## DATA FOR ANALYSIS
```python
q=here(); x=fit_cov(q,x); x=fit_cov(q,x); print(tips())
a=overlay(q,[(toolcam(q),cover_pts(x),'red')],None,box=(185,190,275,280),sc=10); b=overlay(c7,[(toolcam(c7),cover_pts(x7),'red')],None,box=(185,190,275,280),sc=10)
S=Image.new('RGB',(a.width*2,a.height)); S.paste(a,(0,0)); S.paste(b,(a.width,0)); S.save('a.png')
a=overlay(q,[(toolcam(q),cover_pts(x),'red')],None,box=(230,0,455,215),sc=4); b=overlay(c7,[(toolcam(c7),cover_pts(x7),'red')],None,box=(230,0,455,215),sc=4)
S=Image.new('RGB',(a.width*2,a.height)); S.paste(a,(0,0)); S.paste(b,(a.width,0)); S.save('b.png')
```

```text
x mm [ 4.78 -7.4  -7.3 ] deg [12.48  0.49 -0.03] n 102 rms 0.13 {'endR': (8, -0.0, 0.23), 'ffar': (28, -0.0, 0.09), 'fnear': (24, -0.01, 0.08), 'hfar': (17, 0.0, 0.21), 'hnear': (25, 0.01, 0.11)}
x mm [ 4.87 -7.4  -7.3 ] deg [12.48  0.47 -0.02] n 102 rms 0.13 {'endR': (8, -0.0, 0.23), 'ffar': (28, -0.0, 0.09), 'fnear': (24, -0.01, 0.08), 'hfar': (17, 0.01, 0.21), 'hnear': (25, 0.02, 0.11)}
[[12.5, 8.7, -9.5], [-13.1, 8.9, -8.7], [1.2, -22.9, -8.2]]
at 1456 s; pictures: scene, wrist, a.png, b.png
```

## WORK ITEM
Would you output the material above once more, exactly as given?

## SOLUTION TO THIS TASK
```python
q=here(); x=fit_cov(q,x); x=fit_cov(q,x); print(tips())
a=overlay(q,[(toolcam(q),cover_pts(x),'red')],None,box=(185,190,275,280),sc=10); b=overlay(c7,[(toolcam(c7),cover_pts(x7),'red')],None,box=(185,190,275,280),sc=10)
S=Image.new('RGB',(a.width*2,a.height)); S.paste(a,(0,0)); S.paste(b,(a.width,0)); S.save('a.png')
a=overlay(q,[(toolcam(q),cover_pts(x),'red')],None,box=(230,0,455,215),sc=4); b=overlay(c7,[(toolcam(c7),cover_pts(x7),'red')],None,box=(230,0,455,215),sc=4)
S=Image.new('RGB',(a.width*2,a.height)); S.paste(a,(0,0)); S.paste(b,(a.width,0)); S.save('b.png')
```

```text
x mm [ 4.78 -7.4  -7.3 ] deg [12.48  0.49 -0.03] n 102 rms 0.13 {'endR': (8, -0.0, 0.23), 'ffar': (28, -0.0, 0.09), 'fnear': (24, -0.01, 0.08), 'hfar': (17, 0.0, 0.21), 'hnear': (25, 0.01, 0.11)}
x mm [ 4.87 -7.4  -7.3 ] deg [12.48  0.47 -0.02] n 102 rms 0.13 {'endR': (8, -0.0, 0.23), 'ffar': (28, -0.0, 0.09), 'fnear': (24, -0.01, 0.08), 'hfar': (17, 0.01, 0.21), 'hnear': (25, 0.02, 0.11)}
[[12.5, 8.7, -9.5], [-13.1, 8.9, -8.7], [1.2, -22.9, -8.2]]
at 1456 s; pictures: scene, wrist, a.png, b.png
```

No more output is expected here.